In the wake of the fourth goal
Cyprus must have felt hard done by to concede an equalizer so shortly after going in front, although they try their best not to let it affect them too much. Still, the second Scottish goal appears to have them somewhat on the back foot, as they struggle to break out of their own half. Koliantris has had to accept greater defensive responsibility along the right since during the first half, something which isolates lone striker Savvidis to a greater extent. While Koliantris must track back along the right, the same applies for Ioannou along the left. In their centre, it does appear as if first half substitute Petsas is trying to stick to McStay. Nikolaou, though, seemingly has no wish to follow McClair out towards the Cypriot left, so the assist-maker for the second home goal now plays with more freedom.

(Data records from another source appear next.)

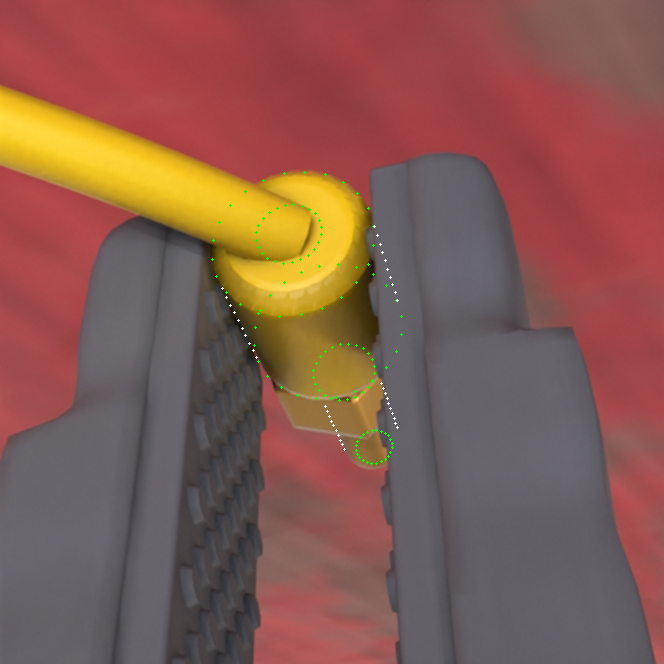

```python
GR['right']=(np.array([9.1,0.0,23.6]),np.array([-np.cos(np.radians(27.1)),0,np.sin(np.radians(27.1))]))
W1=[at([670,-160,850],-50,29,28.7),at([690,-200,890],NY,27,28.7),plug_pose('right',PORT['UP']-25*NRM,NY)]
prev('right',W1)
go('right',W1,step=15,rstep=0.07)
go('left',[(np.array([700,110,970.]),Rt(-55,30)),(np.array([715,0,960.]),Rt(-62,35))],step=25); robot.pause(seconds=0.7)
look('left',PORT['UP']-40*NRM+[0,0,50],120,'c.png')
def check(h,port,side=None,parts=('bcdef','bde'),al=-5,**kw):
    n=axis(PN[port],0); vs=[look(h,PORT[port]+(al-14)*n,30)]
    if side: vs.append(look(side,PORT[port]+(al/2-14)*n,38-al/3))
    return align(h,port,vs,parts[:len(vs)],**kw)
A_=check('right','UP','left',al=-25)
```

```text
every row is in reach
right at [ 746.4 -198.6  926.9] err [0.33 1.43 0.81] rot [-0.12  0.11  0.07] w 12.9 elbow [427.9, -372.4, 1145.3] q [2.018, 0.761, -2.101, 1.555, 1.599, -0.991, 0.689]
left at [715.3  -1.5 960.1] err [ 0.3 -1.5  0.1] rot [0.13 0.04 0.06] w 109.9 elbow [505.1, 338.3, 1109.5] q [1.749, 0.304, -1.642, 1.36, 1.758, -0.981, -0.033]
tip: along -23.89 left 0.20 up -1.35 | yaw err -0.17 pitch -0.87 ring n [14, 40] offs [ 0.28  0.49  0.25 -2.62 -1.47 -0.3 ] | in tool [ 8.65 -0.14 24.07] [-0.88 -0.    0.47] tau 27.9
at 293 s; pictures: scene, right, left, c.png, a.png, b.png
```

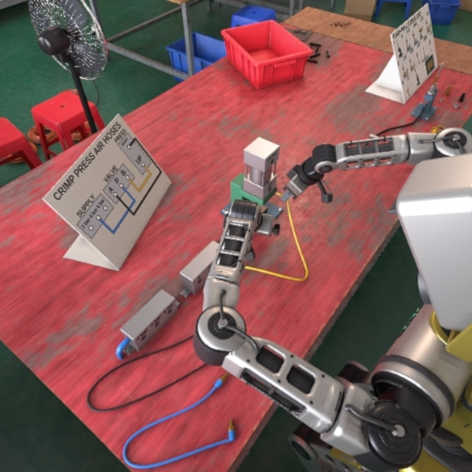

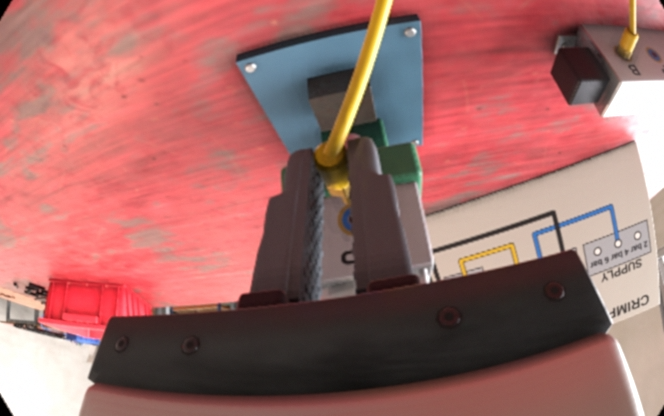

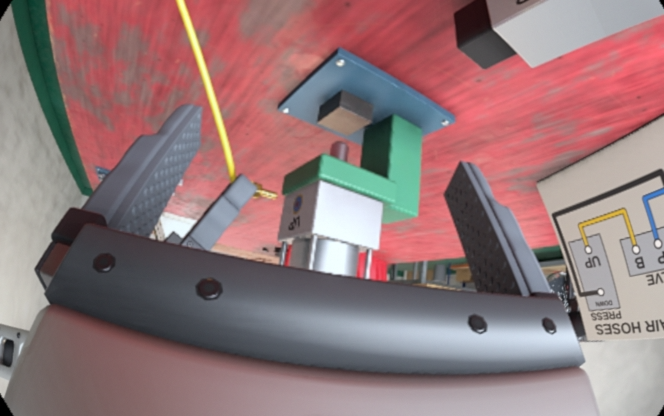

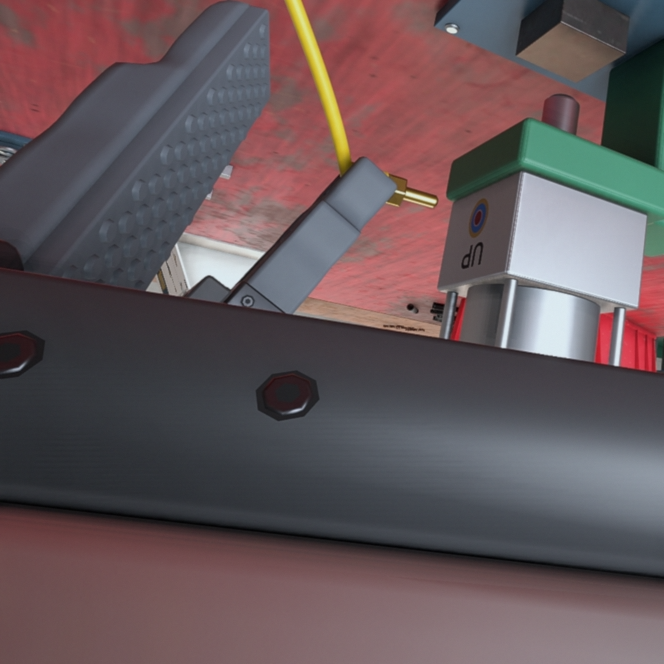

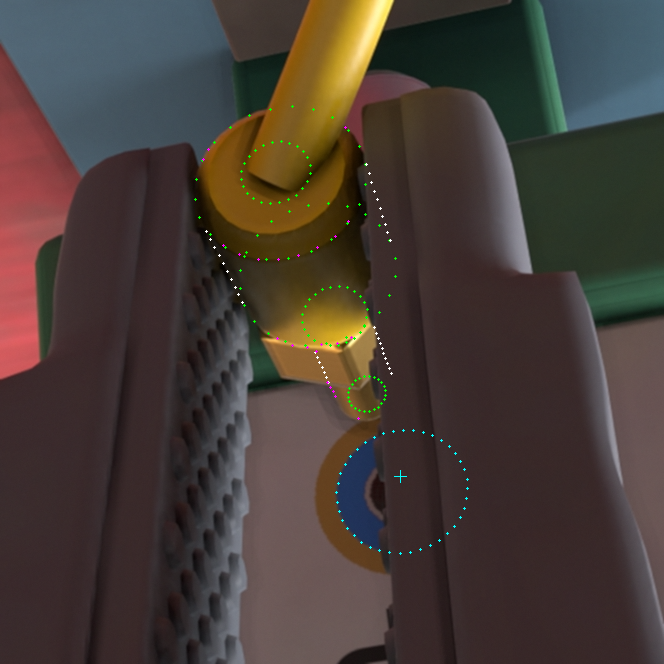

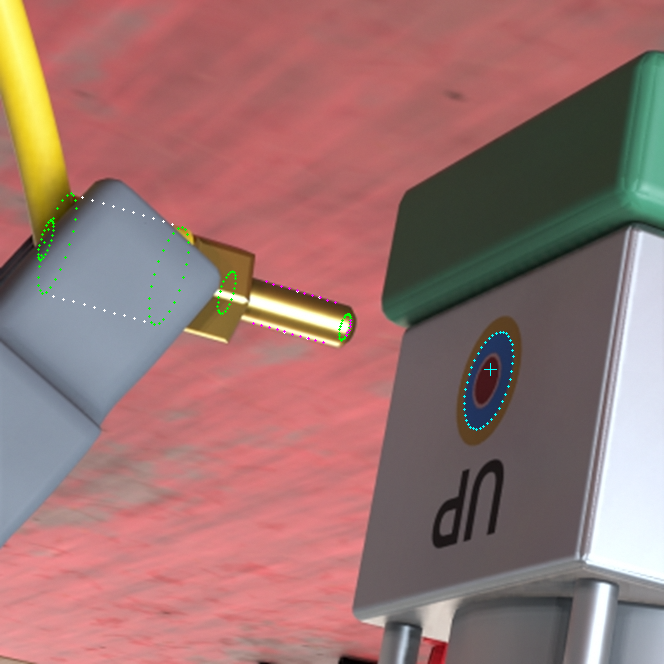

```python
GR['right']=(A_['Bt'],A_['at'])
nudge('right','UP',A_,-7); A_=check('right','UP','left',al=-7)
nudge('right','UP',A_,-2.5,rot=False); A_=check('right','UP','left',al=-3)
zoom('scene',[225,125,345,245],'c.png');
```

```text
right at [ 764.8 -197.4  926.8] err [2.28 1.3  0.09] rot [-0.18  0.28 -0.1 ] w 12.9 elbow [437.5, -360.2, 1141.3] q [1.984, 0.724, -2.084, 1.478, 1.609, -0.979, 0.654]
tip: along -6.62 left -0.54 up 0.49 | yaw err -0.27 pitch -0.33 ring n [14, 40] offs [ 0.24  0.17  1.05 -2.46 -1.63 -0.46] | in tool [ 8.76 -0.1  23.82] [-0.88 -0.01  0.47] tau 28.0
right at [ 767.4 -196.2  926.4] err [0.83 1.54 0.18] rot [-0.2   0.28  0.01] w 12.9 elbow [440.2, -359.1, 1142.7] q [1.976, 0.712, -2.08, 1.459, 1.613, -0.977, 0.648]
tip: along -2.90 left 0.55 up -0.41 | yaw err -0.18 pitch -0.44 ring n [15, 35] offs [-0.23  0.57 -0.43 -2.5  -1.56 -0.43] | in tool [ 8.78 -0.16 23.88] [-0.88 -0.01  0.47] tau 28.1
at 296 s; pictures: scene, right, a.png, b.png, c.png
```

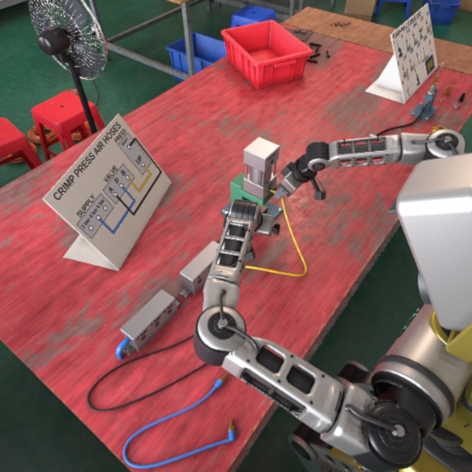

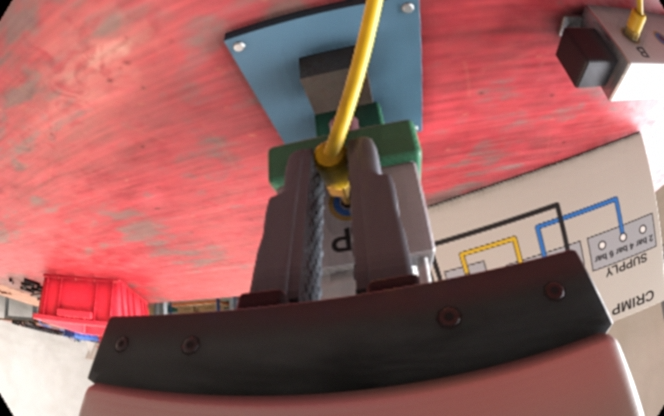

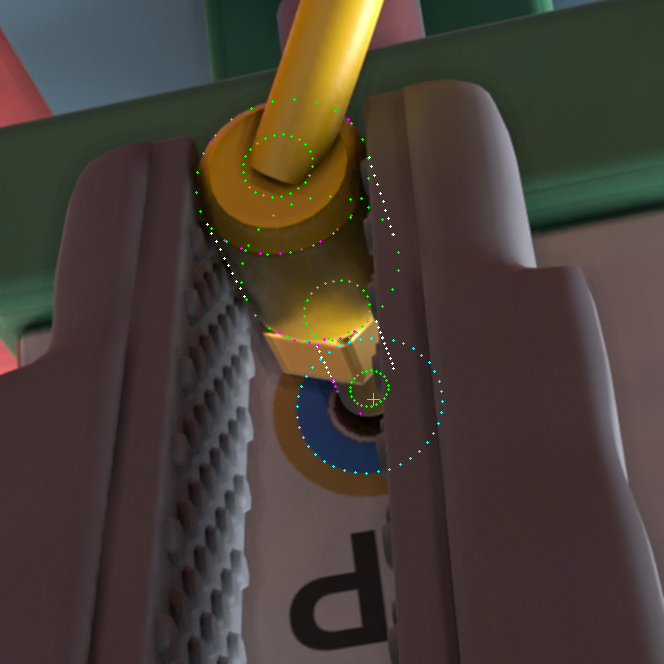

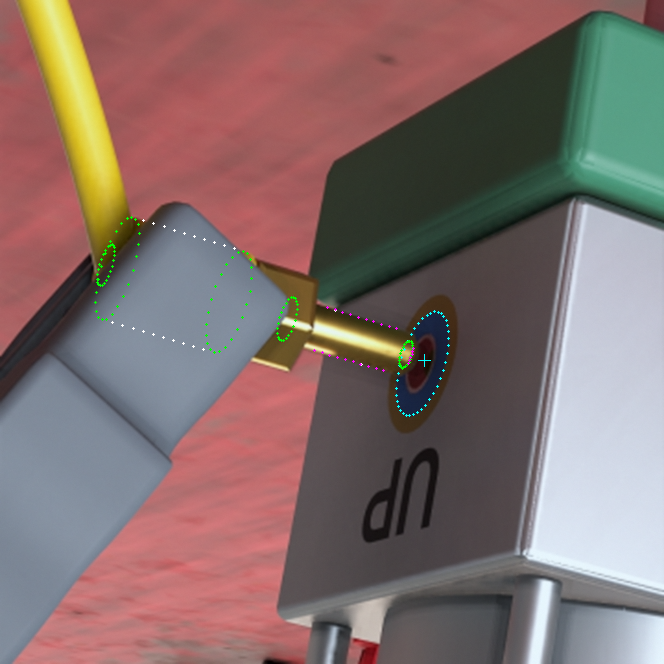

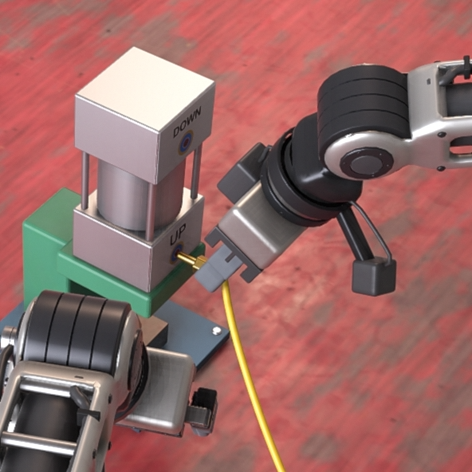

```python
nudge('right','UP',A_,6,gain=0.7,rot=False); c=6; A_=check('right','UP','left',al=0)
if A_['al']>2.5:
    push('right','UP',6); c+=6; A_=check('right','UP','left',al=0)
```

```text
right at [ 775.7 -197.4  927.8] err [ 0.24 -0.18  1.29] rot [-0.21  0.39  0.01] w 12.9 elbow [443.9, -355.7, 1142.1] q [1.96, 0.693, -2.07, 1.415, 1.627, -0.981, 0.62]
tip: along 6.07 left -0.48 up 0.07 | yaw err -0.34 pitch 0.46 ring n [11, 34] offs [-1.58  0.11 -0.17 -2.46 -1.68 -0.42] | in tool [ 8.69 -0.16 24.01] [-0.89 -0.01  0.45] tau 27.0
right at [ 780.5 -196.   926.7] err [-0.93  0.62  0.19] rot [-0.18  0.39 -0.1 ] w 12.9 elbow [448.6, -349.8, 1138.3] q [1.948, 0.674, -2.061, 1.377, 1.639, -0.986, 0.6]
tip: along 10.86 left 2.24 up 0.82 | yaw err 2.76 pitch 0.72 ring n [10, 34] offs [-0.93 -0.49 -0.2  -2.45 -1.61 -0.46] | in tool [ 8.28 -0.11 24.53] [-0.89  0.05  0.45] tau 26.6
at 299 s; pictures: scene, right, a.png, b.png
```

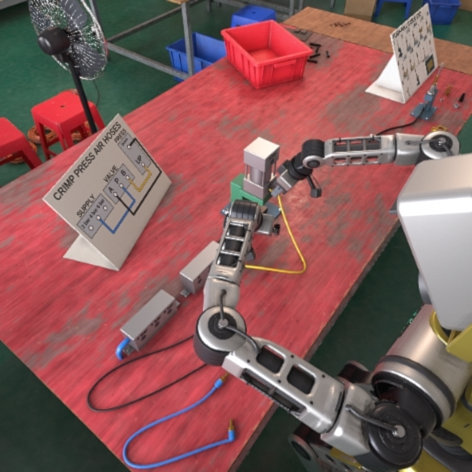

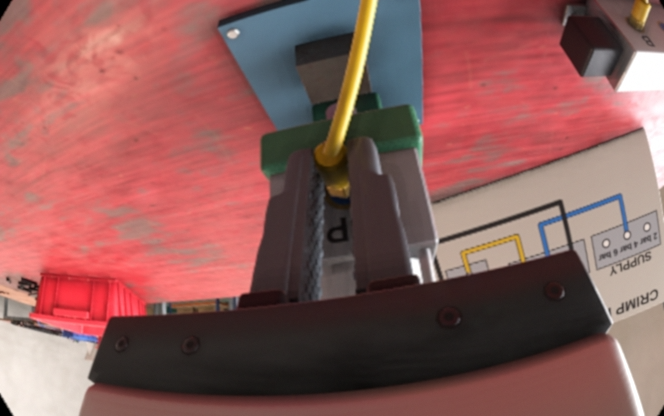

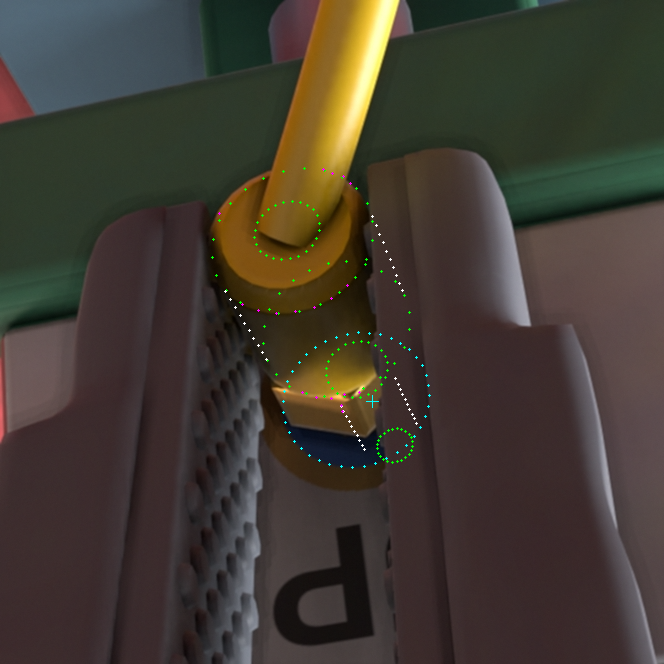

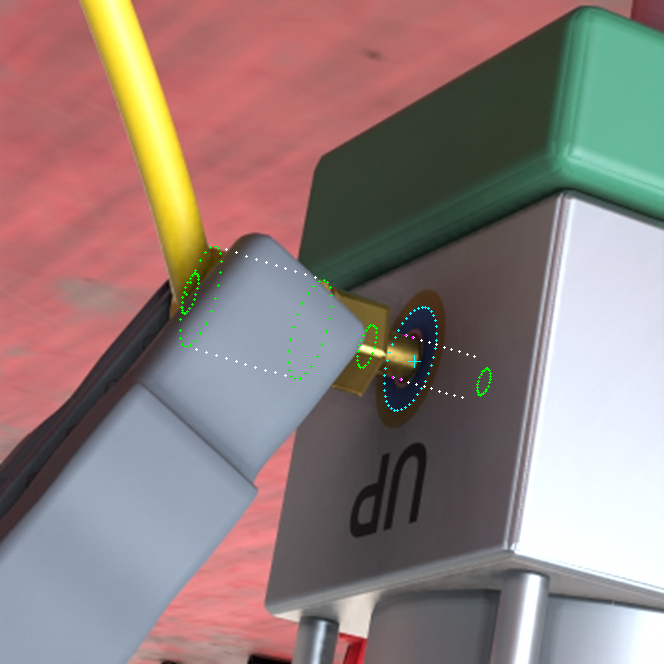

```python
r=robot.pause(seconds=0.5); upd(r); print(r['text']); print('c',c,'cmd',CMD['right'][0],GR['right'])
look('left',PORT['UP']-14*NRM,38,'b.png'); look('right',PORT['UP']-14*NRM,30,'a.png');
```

Scotland have been re-invigorated by Gough’s goal, his fourth for his country in 41 appearances, and they see David Speedie enjoy what is clearly his best spell of the game. The little forward has often struggled in battle with Khristodoulou, but the way he snuck away from his marker’s attention shortly before the equalizer must have given him renewed belief. He appears to move with a spring in his step, and he has a firm header from just inside the area to the left saved by Pantziaras when he connects from an Aitken free-kick.
With McStay being followed by Petsas, Scotland have Ferguson sometimes come in field from his left-sided position to try and create openings, and the 20 year old is really having a fine game on what is such a treacherous surface. McClair, who had switched across to the right for the start of the half, also attempts to bring a greater element of flexibility into his game, and he will even be seen coming across to Ferguson’s side of the pitch in order to drag opponents out of position. However, the same McClair is almost gifting the hosts a third goal when he fails to look up and see how Cyprus striker Savvidis rests inside the Scottish penalty area, and playing a back pass to Leighton was not a bright idea. Luckily for the Manchester United forward, Savvidis somehow fails to control the ball, probably as he’s taken his eyes off it in contemplating his next move, and Leighton can gratefully claim.
Approaching the halfway point in the second half, there’s a couple of bookings, one for each team. Cyprus had been giving displays of their time-wasting tactics during the first 45 minutes, although after the break there had, thankfully, not been much of that. This was until libero Sokratous got cautioned for taking too long over a goal kick. The Cyprus number 5 would usually assist his goalkeeper in kicking, and perhaps was this the first proof that the hosts were, after all, content with what was displayed on the scoreboard. Two minutes later, there’s a second booking of the game going to Scotland left-back Malpas for raising his foot high and catching Koliantris. It seemed innocuous enough. Neither player had previously been booked in the ongoing qualification, so they would still be available for their respective countries’ next games.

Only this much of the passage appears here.